A series of β-pyrrole functionalized push–pull porphyrins with amine push groups linked via an ethynylphenyl spacer, and cyclic imide or carboxylic esters as pull groups have been newly synthesized and characterized. The β-pyrrole functionalized ethynylphenyl spacer extends the conjugation of the porphyrin π-system, as reflected by their red-shifted absorbance and fluorescence spectra. The computed structures revealed no steric hindrance between the porphyrin π-system and the β-substituents. The calculated HOMO and LUMO of compounds WJ2 and WJ3 display significant segregation, where the electron density in the HOMO and LUMO is mainly located at the donor component and the acceptor component, respectively. The orbital segregation is likely attributed to the introduction of the electron-donating amine group at the porphyrin periphery. Electrochemical studies revealed the expected lower HOMO–LUMO gap as a result of the facile oxidation and reduction of the push–pull porphyrins. As a consequence of the push–pull effects, a reduction in fluorescence intensity and lifetime was observed, especially for compound WJ3 having two electron-donating amino groups and a strongly electron-withdrawing cyclic imide group. Femtosecond transient absorption spectral studies revealed the successful formation of the singlet excited state in all of these push–pull porphyrins.
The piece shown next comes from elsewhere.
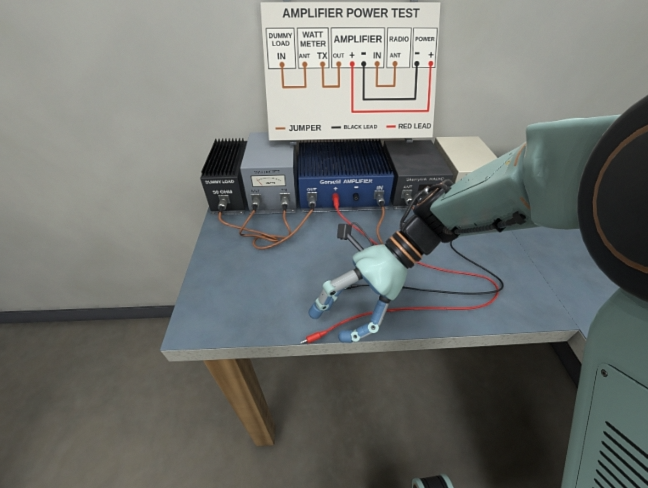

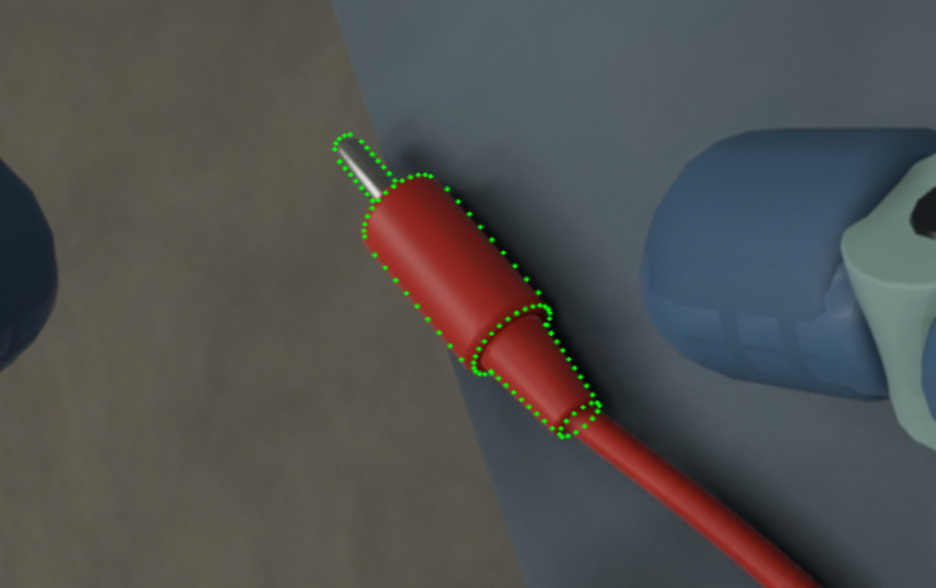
Due to the occurrence of intramolecular charge transfer-type interactions, relaxation of the singlet excited state was found to be faster in compound WJ3 compared to other two derivatives in polar solvent but not in nonpolar solvent. Such charge transfer-type interactions from the triplet excited state were also observed in the case of compound WJ3 in benzonitrile. The present findings bring out the importance of push–pull effects in governing the ground and excited (singlet and triplet) state properties of free-base porphyrins.